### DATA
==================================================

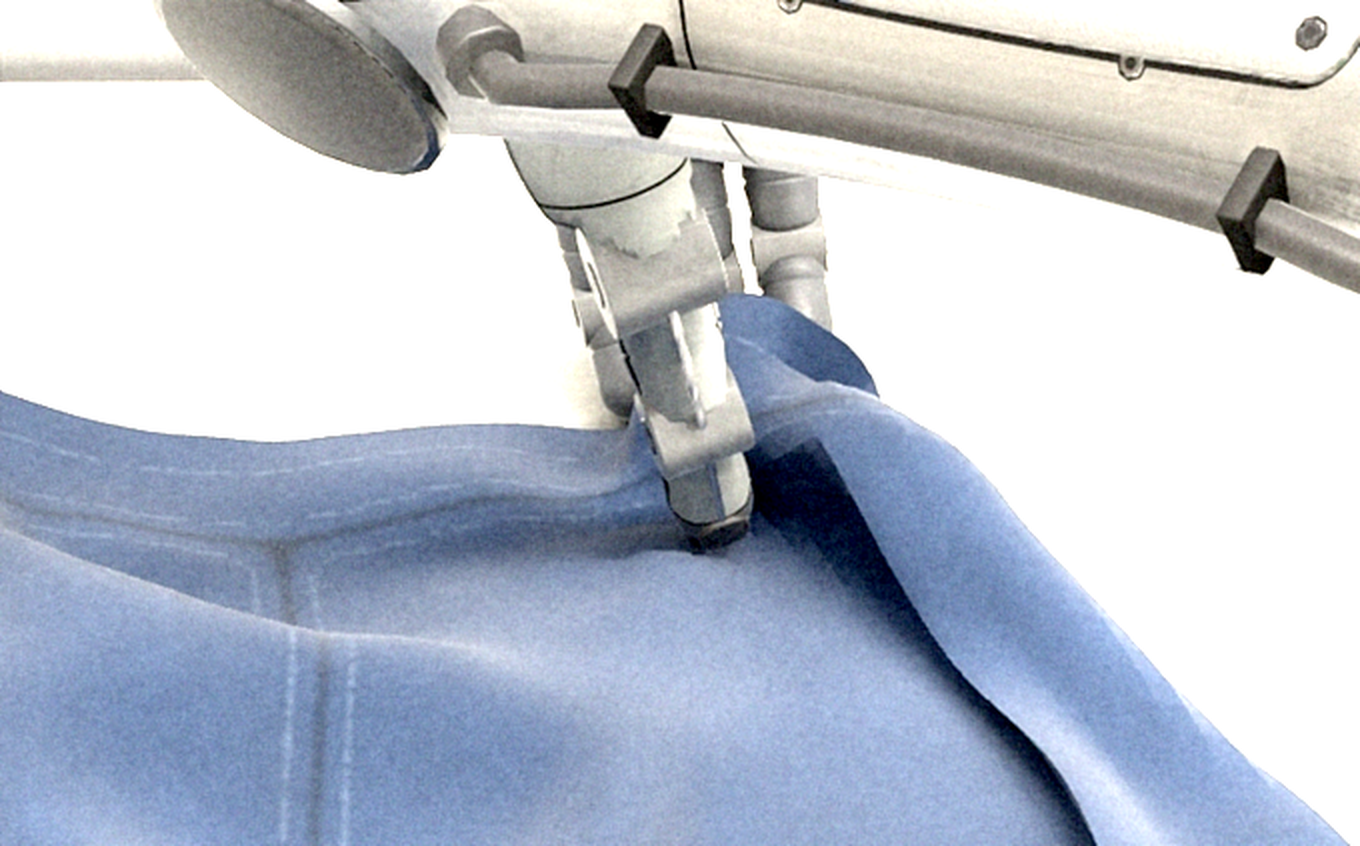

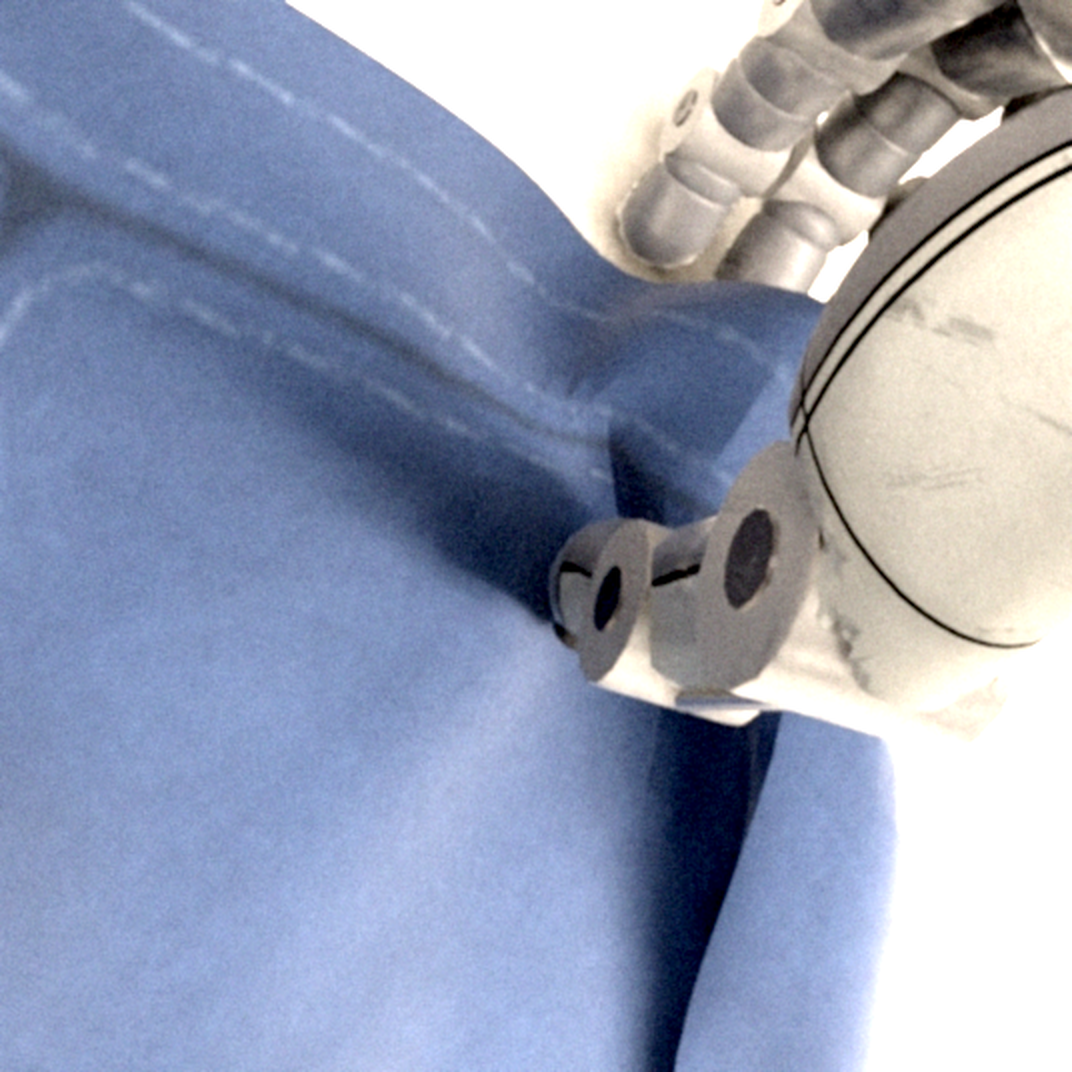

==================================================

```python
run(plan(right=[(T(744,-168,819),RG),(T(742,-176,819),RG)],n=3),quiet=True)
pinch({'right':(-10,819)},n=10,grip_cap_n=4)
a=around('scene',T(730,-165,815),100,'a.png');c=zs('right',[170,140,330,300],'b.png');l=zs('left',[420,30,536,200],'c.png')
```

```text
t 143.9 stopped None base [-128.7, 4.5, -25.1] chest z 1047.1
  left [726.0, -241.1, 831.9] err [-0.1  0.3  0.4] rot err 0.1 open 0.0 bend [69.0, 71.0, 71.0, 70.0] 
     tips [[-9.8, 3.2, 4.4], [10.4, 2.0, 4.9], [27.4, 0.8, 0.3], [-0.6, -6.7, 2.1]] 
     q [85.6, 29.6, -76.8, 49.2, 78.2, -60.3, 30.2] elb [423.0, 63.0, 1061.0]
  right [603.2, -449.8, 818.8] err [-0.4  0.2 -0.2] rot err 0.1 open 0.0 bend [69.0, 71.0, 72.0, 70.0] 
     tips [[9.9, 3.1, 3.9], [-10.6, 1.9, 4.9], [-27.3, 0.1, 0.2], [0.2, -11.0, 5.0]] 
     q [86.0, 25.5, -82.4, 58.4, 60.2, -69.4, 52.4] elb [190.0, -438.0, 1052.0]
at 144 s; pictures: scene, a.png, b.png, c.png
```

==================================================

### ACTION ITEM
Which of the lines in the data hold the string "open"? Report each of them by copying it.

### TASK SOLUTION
  left [726.0, -241.1, 831.9] err [-0.1  0.3  0.4] rot err 0.1 open 0.0 bend [69.0, 71.0, 71.0, 70.0] 
  right [603.2, -449.8, 818.8] err [-0.4  0.2 -0.2] rot err 0.1 open 0.0 bend [69.0, 71.0, 72.0, 70.0] 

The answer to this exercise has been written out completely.